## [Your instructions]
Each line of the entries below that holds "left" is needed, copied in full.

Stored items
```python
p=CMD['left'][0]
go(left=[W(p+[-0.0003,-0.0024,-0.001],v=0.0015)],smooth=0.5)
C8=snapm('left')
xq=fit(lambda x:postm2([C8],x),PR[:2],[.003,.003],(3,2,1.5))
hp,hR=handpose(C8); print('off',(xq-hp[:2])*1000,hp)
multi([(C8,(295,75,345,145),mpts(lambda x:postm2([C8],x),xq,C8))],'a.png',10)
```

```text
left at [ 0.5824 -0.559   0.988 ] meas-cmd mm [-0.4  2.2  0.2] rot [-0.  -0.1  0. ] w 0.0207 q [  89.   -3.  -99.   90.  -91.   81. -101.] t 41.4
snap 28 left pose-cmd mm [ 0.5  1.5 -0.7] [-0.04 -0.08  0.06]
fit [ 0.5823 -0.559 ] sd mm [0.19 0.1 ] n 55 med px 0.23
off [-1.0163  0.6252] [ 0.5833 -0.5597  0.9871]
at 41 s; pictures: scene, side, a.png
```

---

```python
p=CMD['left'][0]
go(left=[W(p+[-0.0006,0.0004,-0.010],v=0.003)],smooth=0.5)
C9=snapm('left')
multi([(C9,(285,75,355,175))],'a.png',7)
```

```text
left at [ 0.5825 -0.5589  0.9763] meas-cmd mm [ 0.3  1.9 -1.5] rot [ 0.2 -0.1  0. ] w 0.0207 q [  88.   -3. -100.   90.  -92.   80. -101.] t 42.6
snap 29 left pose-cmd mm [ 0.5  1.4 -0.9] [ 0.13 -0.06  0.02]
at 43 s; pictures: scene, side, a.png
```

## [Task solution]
p=CMD['left'][0]
go(left=[W(p+[-0.0003,-0.0024,-0.001],v=0.0015)],smooth=0.5)
C8=snapm('left')
left at [ 0.5824 -0.559   0.988 ] meas-cmd mm [-0.4  2.2  0.2] rot [-0.  -0.1  0. ] w 0.0207 q [  89.   -3.  -99.   90.  -91.   81. -101.] t 41.4
snap 28 left pose-cmd mm [ 0.5  1.5 -0.7] [-0.04 -0.08  0.06]
p=CMD['left'][0]
go(left=[W(p+[-0.0006,0.0004,-0.010],v=0.003)],smooth=0.5)
C9=snapm('left')
left at [ 0.5825 -0.5589  0.9763] meas-cmd mm [ 0.3  1.9 -1.5] rot [ 0.2 -0.1  0. ] w 0.0207 q [  88.   -3. -100.   90.  -92.   80. -101.] t 42.6
snap 29 left pose-cmd mm [ 0.5  1.4 -0.9] [ 0.13 -0.06  0.02]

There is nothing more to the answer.